102-year-old NHS volunteer shortlisted for historic NHS75 Photography Competition
A shortlist of 75 NHS staff and volunteers has been announced in a photography competition to mark 75 years of the health service, with images including a portrait of Britain’s oldest volunteer – 102-year-old Beryl Carr – and a patient playing the violin during her brain surgery
The national competition, run by NHS England in partnership with Fujifilm UK, saw hundreds of the health service’s staff and volunteers from across the country enter photographs that told their unique stories of what the NHS means to them.
The 75 shortlisted photographs will be displayed at an exhibition at Fujifilm House of Photography in Covent Garden, London and open to public viewing from the 5th July 2023 – 75 years to the day from the date that the NHS was established.
The gallery captures the full breadth of compassion, resilience and world-leading expertise that is as evident in the NHS today as it was when the health service was first established on 5th July 1948.
One of the images features someone who can recall the very first day the NHS came into existence, Britain’s oldest volunteer 102-year-old Beryl Carr.
The image, by Steve Watkins at London Northwest University Healthcare NHS Trust, was taken on one of Beryl’s once-a-month volunteering shifts at the Friends Café in Ealing Hospital – a role she started as an 80-year-old in 2003 preparing food and operating the till for visitors to the café.
Among the other entries there are striking images capturing a patient playing a violin while undergoing brain surgery to ensure parts of the brain that control co-ordination were not damaged, as well as a pharmacy robot, air ambulances and those documenting the NHS’ world-leading COVID-19 vaccination efforts.
Dame Ruth May, Chief Nursing Officer for England and one of the six competition judges, said: “We were amazed at the quality of photographs submitted to the competition – it’s incredible to see the way entrants have documented life in the NHS. The compassion, the ingenuity, the camaraderie, the good times and when it gets tough – it’s all captured throughout the five categories and it’s a really fitting way to mark 75 years of the NHS.”

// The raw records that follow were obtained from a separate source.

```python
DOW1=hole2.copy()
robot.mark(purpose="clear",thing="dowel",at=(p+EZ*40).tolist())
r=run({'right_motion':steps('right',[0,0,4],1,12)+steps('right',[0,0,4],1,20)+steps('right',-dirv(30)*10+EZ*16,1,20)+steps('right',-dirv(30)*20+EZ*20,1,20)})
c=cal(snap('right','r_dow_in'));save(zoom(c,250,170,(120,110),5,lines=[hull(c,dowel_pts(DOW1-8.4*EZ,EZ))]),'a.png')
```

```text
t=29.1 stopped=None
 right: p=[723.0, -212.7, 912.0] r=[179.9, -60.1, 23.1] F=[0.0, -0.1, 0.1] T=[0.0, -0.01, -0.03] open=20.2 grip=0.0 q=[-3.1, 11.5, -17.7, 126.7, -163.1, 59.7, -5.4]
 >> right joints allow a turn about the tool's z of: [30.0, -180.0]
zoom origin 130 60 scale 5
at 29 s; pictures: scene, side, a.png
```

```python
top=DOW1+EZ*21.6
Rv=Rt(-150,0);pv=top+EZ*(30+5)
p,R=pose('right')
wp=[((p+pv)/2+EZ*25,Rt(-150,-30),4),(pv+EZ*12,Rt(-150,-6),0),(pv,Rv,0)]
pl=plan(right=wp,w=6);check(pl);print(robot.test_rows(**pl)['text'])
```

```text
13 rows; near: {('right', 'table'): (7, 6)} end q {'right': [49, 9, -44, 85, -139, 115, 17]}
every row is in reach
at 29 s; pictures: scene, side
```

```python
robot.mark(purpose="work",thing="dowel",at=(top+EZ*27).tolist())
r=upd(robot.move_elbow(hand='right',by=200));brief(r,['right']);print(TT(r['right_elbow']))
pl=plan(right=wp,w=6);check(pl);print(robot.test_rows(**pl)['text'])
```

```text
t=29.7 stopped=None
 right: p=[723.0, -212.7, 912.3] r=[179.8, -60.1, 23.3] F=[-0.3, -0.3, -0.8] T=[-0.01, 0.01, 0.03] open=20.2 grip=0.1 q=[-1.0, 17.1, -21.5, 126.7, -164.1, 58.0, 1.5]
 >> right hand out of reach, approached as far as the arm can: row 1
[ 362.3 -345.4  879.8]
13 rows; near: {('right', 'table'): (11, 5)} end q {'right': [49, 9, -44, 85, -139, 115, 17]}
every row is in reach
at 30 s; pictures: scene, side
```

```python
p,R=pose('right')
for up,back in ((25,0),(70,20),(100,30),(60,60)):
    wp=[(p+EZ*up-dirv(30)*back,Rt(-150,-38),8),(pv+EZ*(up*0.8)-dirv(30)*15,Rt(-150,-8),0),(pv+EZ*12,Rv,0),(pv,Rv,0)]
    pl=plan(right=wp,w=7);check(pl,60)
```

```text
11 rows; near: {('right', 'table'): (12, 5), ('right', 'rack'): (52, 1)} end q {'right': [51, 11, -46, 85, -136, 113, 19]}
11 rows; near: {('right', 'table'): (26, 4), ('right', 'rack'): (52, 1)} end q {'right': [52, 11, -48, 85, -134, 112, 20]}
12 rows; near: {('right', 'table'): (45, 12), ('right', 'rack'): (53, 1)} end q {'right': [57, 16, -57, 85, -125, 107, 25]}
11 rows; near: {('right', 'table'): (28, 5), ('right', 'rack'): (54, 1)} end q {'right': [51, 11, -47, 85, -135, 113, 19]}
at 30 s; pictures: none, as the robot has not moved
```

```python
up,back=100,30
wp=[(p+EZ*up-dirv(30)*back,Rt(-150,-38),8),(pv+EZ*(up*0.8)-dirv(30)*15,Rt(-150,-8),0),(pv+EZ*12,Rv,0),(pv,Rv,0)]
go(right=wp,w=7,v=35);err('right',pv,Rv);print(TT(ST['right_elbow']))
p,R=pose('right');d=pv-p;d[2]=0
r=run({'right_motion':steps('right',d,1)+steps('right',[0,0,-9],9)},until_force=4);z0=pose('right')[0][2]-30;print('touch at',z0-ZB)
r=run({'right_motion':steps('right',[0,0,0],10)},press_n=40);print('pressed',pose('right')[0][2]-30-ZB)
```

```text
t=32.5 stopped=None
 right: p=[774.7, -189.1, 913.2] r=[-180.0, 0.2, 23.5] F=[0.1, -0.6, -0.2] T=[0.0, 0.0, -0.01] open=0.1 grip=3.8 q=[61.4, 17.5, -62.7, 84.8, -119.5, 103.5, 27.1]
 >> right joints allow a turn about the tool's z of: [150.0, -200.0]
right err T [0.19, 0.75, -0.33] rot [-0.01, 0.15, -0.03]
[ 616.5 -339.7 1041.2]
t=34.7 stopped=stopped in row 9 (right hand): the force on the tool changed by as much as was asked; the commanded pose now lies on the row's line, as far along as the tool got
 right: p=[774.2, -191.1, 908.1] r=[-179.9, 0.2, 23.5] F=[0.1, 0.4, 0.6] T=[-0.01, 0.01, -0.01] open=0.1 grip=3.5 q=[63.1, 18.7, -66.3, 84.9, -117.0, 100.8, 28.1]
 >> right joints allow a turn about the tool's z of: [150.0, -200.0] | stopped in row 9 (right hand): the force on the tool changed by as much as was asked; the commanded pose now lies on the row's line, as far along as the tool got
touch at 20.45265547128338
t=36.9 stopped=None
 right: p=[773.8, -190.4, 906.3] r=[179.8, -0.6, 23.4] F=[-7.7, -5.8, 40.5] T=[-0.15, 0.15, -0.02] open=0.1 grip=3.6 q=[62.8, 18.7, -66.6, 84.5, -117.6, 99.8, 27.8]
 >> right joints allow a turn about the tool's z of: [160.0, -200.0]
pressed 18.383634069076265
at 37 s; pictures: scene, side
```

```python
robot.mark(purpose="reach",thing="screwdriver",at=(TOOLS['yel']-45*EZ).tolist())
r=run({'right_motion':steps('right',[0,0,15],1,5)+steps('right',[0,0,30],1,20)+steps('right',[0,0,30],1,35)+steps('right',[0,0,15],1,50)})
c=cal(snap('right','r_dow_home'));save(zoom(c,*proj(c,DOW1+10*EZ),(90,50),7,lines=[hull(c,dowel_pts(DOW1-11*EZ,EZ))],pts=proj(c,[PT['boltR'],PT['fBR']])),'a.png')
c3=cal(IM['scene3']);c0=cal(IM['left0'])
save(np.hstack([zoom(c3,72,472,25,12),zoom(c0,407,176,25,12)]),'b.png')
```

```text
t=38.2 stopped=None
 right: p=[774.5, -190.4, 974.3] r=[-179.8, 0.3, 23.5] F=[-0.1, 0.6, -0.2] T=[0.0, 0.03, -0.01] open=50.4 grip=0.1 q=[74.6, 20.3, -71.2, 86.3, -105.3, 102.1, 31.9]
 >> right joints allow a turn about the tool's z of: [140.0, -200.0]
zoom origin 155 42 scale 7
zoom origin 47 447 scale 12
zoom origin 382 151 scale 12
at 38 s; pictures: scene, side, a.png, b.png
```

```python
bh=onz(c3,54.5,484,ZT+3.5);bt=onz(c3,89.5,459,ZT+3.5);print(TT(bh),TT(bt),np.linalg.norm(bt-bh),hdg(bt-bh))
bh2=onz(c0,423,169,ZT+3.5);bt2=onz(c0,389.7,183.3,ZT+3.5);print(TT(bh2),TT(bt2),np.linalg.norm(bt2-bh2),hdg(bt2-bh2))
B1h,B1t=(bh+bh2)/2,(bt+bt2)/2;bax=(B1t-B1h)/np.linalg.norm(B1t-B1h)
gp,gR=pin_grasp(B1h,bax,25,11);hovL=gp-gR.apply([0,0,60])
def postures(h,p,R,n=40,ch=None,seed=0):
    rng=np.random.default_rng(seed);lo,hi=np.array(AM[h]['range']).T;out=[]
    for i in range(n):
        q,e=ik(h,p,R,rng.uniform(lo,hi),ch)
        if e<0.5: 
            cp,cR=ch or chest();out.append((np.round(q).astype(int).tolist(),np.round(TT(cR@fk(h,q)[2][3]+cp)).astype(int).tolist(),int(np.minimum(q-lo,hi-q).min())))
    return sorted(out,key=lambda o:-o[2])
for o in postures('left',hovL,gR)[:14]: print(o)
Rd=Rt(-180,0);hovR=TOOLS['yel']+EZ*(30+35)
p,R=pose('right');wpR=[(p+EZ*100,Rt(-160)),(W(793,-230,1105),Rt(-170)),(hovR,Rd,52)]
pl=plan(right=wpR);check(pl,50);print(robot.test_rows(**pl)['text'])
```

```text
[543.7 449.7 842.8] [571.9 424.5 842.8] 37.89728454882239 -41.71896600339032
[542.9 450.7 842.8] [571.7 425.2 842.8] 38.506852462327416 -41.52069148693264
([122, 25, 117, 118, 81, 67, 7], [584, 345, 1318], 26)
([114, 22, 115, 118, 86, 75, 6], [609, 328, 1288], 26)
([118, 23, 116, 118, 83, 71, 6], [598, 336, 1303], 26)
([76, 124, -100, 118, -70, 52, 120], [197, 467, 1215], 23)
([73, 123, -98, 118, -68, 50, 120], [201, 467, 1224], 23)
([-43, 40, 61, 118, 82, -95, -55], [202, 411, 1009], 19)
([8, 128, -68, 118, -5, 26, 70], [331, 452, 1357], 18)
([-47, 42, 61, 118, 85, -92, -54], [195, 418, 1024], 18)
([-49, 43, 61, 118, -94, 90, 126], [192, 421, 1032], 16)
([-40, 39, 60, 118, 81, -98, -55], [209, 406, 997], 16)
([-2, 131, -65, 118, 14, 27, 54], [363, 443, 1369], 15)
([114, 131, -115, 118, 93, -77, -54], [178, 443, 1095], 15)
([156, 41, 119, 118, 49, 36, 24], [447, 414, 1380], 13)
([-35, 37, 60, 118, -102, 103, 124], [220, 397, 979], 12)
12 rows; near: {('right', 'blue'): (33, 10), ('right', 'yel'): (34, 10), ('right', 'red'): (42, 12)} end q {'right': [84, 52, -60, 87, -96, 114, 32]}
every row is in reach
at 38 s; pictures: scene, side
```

Joining Dame Ruth May on the judging panel were This Morning’s resident GP Dr Ellie, award-winning journalist Victoria Macdonald, eminent photographer Lewis Khan, Dr Habib Naqvi MBE and Fujifilm’s Theo Georghiades.
Each of the 75 shortlisted photographers have been invited to a special ceremony on the 4th July at the Fujifilm House of Photography to unveil all of the finalist’s photographs, with a winner for each of the competition’s five categories announced before the event.
The five winners will also have their photograph displayed at the NHS 75th anniversary service at Westminster Abbey on Wednesday 5th July.
Tom Watanabe, Managing Director for Fujifilm UK, said: “We are delighted that so many NHS staff and volunteers have had the chance to tell their stories through these powerful images,” explains “As an organisation that started in photography and has worked in healthcare for over 80 years delivering diagnostic imaging and medical devices, we were uniquely placed to work with the NHS to run this competition and are delighted to the public will be able to come to the exhibition and pay tribute to our wonderful health service.”
The five categories include:
Our People: From the nurses, doctors and other clinicians who care for us in our time of need, to the porters and cleaners who keep our hospitals moving our people are the driving force behind the NHS. This category recognises the individuals and teams that make up who the NHS is.
Our Innovations: Since 1948, the NHS has innovated and adapted to meet the needs of each successive generation, putting patients at the heart of everything it does. This category celebrates innovation across the NHS in all its forms – from cutting edge treatments to pioneering ways of delivering care.
Our Environment: The NHS has more patients sleep in our beds each night than there are hotel rooms in London. The way our buildings are designed and used provides opportunities to support better patient care and staff wellbeing. This category explores NHS grounds and buildings – indoors and out – and how individuals, teams and communities are working together to integrate sustainability into what we do.
Our Care: Kindness and compassion are at the heart of how we deliver care in the NHS. This category will capture that core value – whether that is the care we provide our patients, or to each other as colleagues.
Our Partners: Every day the NHS is witness to extraordinary teamwork – a coming together of NHS staff alongside hundreds of thousands of volunteers, partners, charities and beyond. This category is to celebrate the crucial role those partnerships play in helping us deliver the best possible care for patients.